I’m currently waiting for my next flight towards Denver. It will be my first travel overseas, not counting London, and the first with significant jetlag issues. I’ll try the Meyer technique and try to sleep as if I was already in Vegas. We’ll see how that works. See you in Denver.

Denver, 1420 local time: I had so little time between flights I had to run, literally. We completed the boarding, taxied away and stood on the taxiway for some time. The pilot informed us that we’re overweight and we have to go back to unload some. More later..

Vegas, 1830 local time: I finally got to the conference registration, got my badge and the goodies. I need to fill in the gaps though. The Lufthansa flight to Denver was great. It was loooong but that aside it was a pleasant experience. I sat next to a lady from Krakow, now a US resident. I learned that if you have low blood preasure problems, you should drink coffee and cognac (but then add two glasses of water to your normal daily dosage which should, by the way, be your weight in kg divided by 30 in litres).

The Ted flight to Vegas was much scarier though. We were late (175lb overweight so we had to ditch a passanger from the waiting list), half of the movie was played without sound and the plane was shaking all the time. After getting the baggage I took a cab (and waited for it in the biggest queue ever) to TI, where I got my no-view room (pictures when I return).

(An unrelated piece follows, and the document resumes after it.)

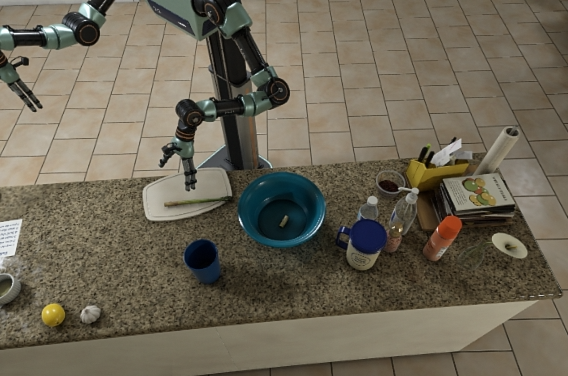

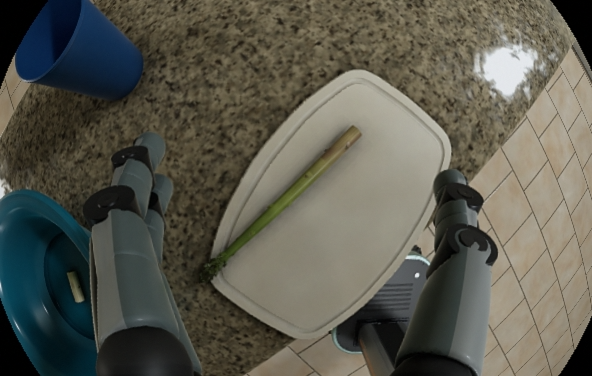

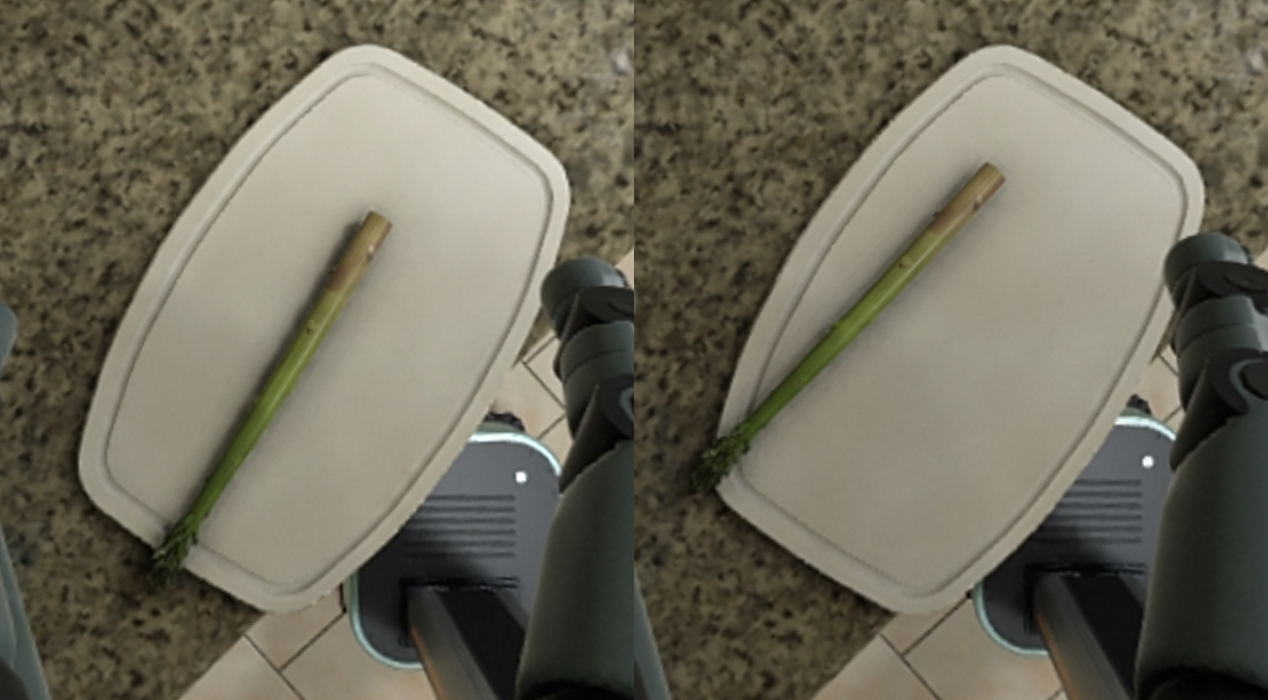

And now I’m at Mix07 wearing a ‘business’ tag.

WPF/E competition

Thursday, March 29th, 2007

Yesterday was a fine day that ended with a talk about the WindowsVista.si website (now offline). It’s made with WPF/E technology and is made to mimic the look & feel of the real Vista operating system. A great showcase of the technology.

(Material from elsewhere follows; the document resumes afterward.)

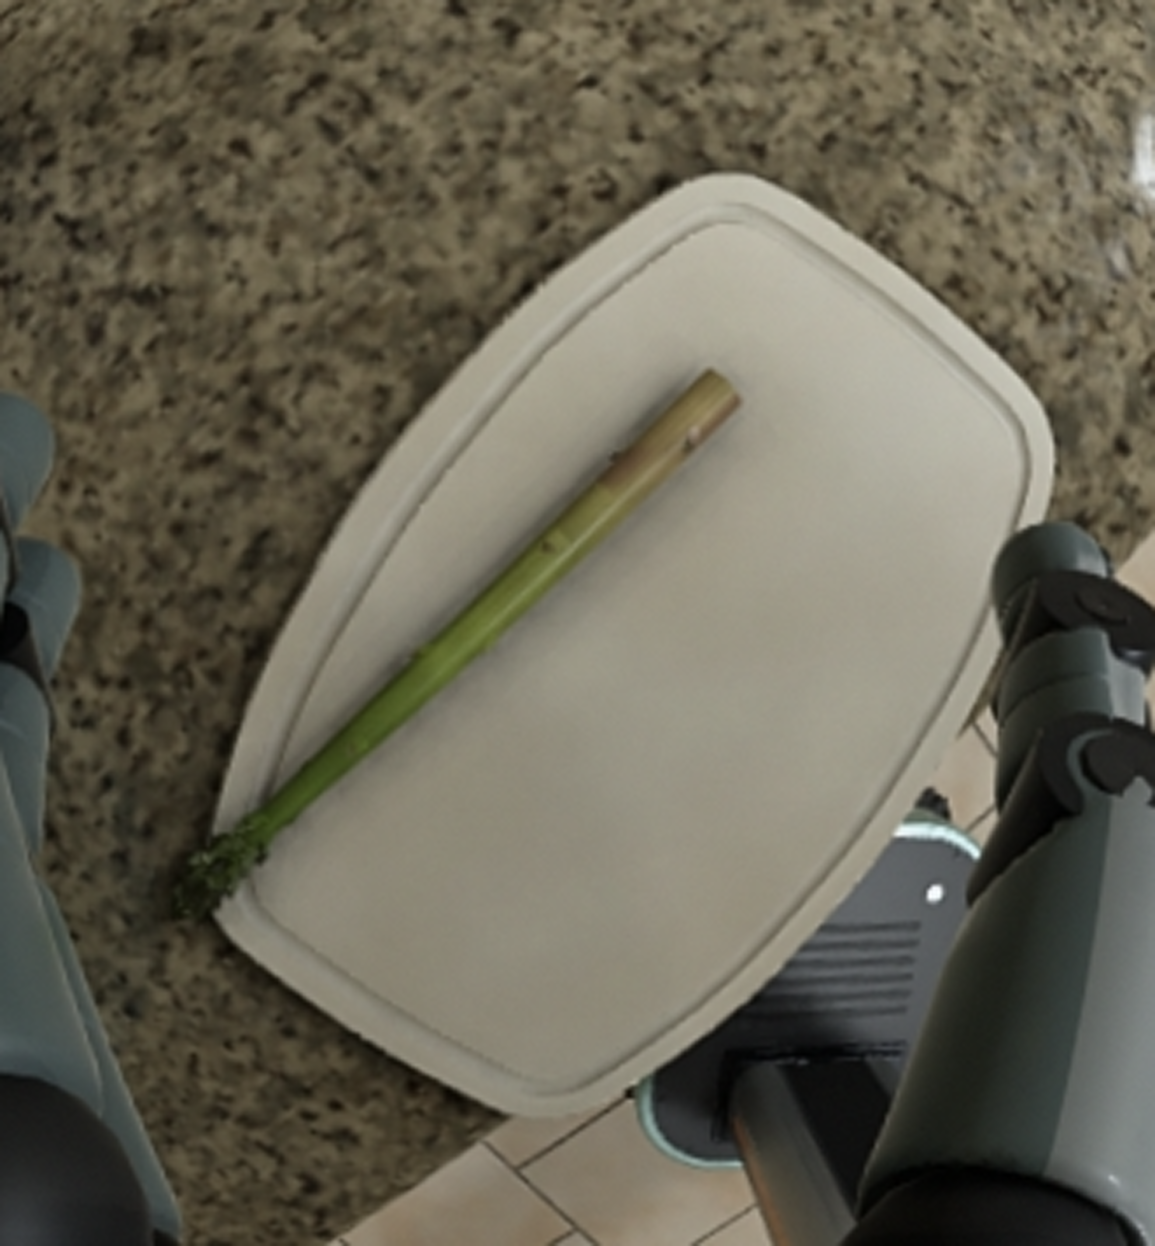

There’s been much talk about WPF. The whole Windows Foundation Platform seems to be competition to the Adobe Apollo platform. They’re both made to create desktop applications. Apollo seems to be on top with the cross-platformness while Microsoft is putting its hopes on the size of the Windows developer community.

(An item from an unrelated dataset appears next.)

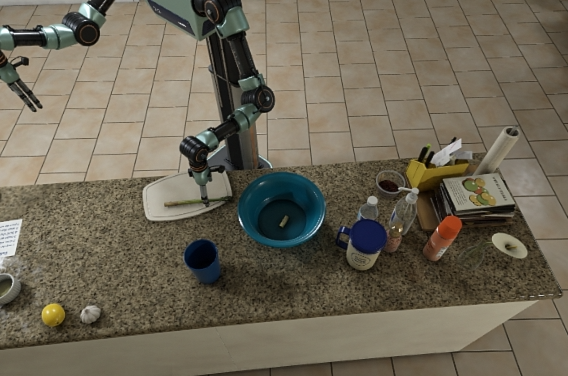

When we come ‘down’ to WPF/E (the E stands for Everywhere), the competitor everyone is talking about is Adobe (formerly Macromedia) Flash. They both solve a lot of common problems – animation, multimedia, drawing – stuff that you can’t do in HTML. But when you look under the hood of WindowsVista.si you’ll find there’s a bunch of JavaScripts that seem to do all the magic. And the code looks much like when you’re working with the infamous <canvas> tag.

This was also confirmed by the developer of the page – due to the limitations of the current plugin and it’s work with XAML everything on the page is dynamically created with JavaScript and is not present in the source XAML file. Since there are no components available he actually wrote all the controls himself – tabview, scrolling, panes, menus, windows,…

Two things come to mind:

  1. Direct3D vs OpenGL battle that went on about a decade ago
  2. document.layer vs document.all and the time of the DynamicDuo

Seems like a good idea would be to write a library that will seamlessly switch between WPF/E, and Flash whether they’re present or not. Especially since the tag will obviouslly never be trully cross platform (at least for a while) and that WPF/E doesn’t yet have a plugin for all platforms & browsers. Then again – what’s wrong with Flash?